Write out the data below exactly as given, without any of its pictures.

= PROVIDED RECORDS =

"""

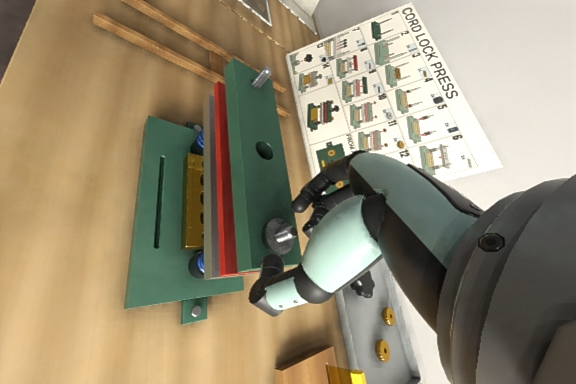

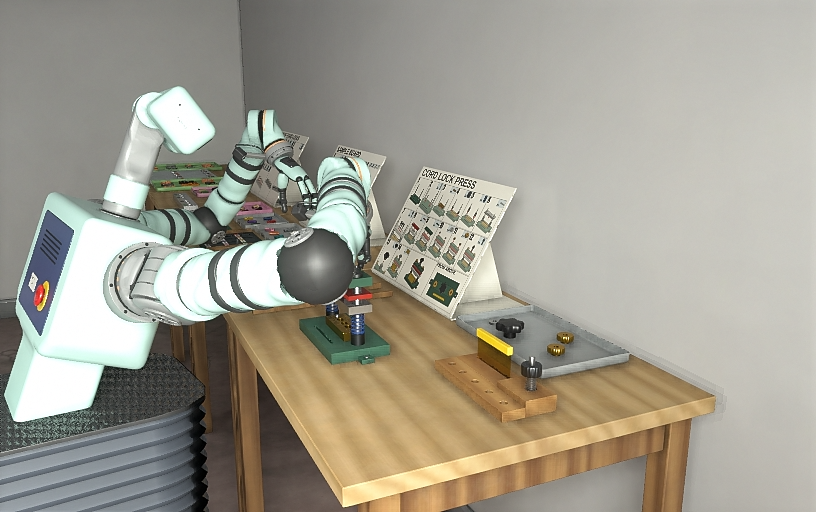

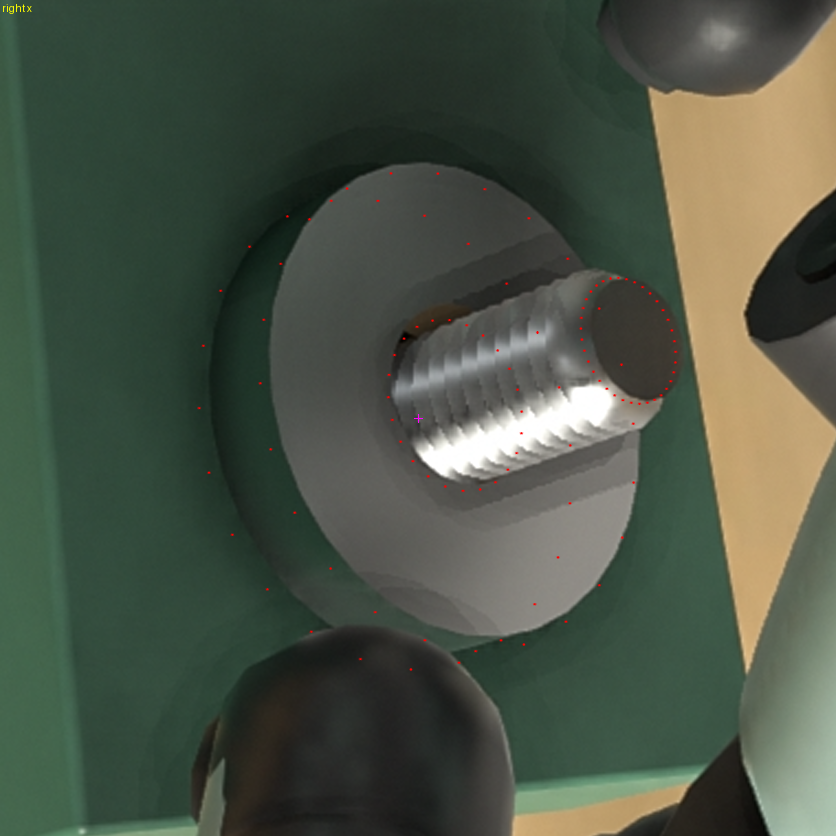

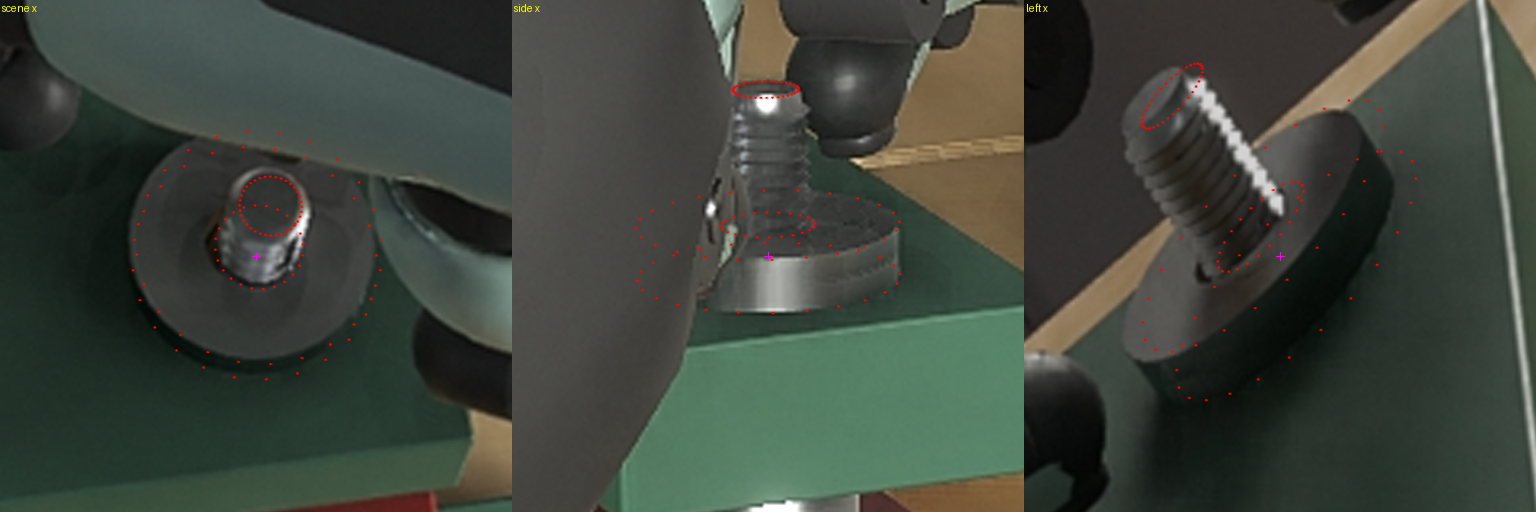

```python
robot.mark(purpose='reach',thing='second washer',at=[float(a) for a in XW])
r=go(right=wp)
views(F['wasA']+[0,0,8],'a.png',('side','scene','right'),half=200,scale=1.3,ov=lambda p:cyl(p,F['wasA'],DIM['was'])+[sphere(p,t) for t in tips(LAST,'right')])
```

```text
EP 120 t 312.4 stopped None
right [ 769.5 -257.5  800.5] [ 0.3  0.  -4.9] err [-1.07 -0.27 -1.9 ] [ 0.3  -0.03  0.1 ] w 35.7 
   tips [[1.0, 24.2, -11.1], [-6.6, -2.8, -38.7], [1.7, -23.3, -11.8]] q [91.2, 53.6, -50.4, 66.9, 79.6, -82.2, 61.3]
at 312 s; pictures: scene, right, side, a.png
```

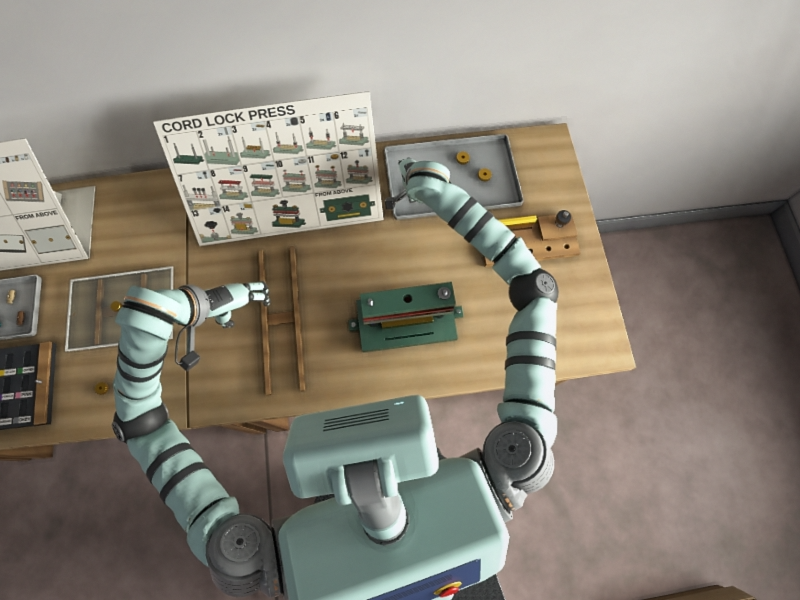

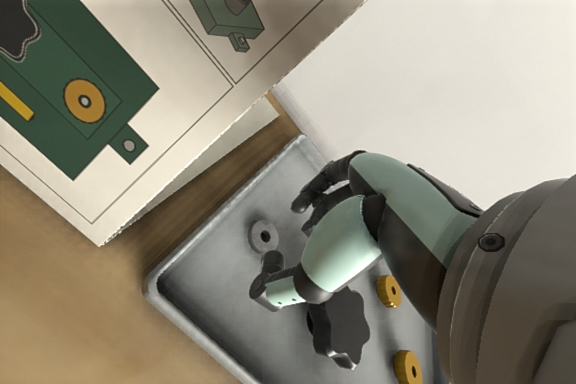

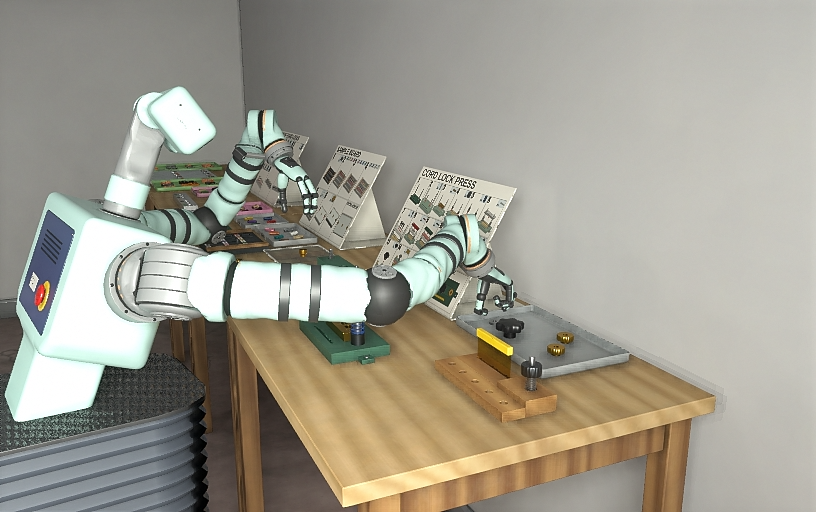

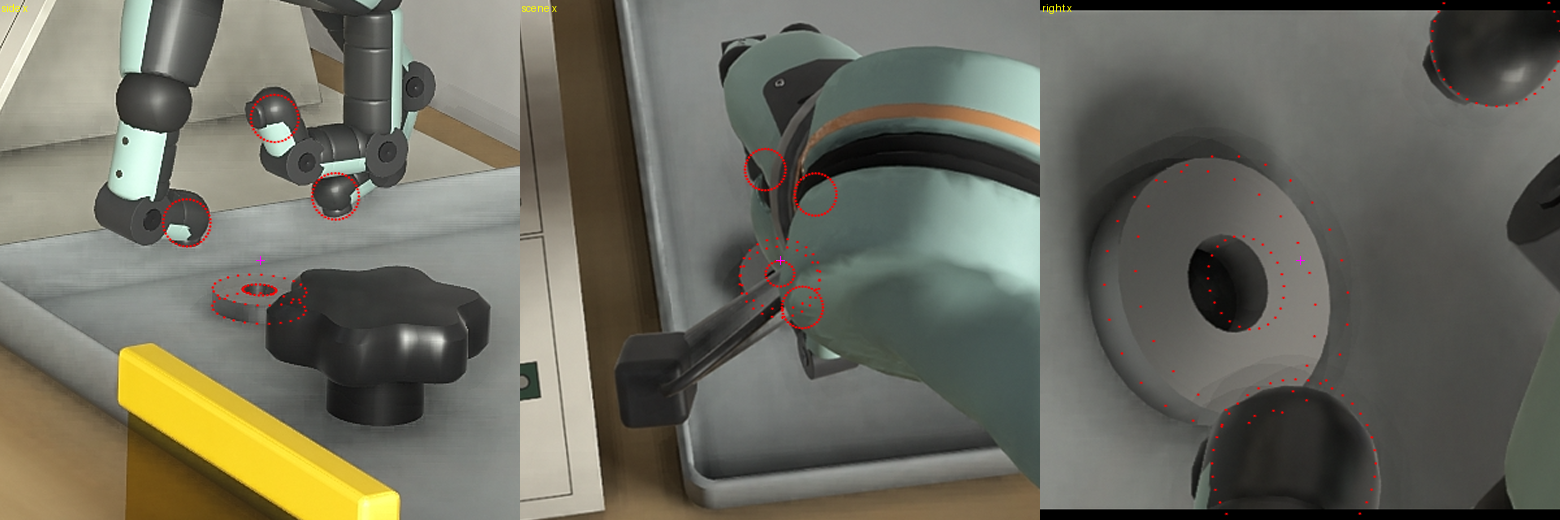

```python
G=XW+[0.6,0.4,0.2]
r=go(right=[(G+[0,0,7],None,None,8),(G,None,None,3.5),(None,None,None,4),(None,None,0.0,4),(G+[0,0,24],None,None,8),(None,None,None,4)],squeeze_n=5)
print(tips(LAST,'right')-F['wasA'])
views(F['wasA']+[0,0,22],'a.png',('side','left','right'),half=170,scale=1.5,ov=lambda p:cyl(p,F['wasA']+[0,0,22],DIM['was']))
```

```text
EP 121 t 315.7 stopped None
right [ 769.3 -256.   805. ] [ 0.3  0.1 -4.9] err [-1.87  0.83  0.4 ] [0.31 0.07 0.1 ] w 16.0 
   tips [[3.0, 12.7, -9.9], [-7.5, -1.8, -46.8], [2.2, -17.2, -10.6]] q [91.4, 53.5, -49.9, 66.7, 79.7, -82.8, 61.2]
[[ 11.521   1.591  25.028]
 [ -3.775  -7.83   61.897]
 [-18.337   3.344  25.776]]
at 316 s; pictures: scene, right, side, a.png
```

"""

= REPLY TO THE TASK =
```python
robot.mark(purpose='reach',thing='second washer',at=[float(a) for a in XW])
r=go(right=wp)
views(F['wasA']+[0,0,8],'a.png',('side','scene','right'),half=200,scale=1.3,ov=lambda p:cyl(p,F['wasA'],DIM['was'])+[sphere(p,t) for t in tips(LAST,'right')])
```

```text
EP 120 t 312.4 stopped None
right [ 769.5 -257.5  800.5] [ 0.3  0.  -4.9] err [-1.07 -0.27 -1.9 ] [ 0.3  -0.03  0.1 ] w 35.7 
   tips [[1.0, 24.2, -11.1], [-6.6, -2.8, -38.7], [1.7, -23.3, -11.8]] q [91.2, 53.6, -50.4, 66.9, 79.6, -82.2, 61.3]
at 312 s; pictures: scene, right, side, a.png
```





```python
G=XW+[0.6,0.4,0.2]
r=go(right=[(G+[0,0,7],None,None,8),(G,None,None,3.5),(None,None,None,4),(None,None,0.0,4),(G+[0,0,24],None,None,8),(None,None,None,4)],squeeze_n=5)
print(tips(LAST,'right')-F['wasA'])
views(F['wasA']+[0,0,22],'a.png',('side','left','right'),half=170,scale=1.5,ov=lambda p:cyl(p,F['wasA']+[0,0,22],DIM['was']))
```

```text
EP 121 t 315.7 stopped None
right [ 769.3 -256.   805. ] [ 0.3  0.1 -4.9] err [-1.87  0.83  0.4 ] [0.31 0.07 0.1 ] w 16.0 
   tips [[3.0, 12.7, -9.9], [-7.5, -1.8, -46.8], [2.2, -17.2, -10.6]] q [91.4, 53.5, -49.9, 66.7, 79.7, -82.8, 61.2]
[[ 11.521   1.591  25.028]
 [ -3.775  -7.83   61.897]
 [-18.337   3.344  25.776]]
at 316 s; pictures: scene, right, side, a.png
```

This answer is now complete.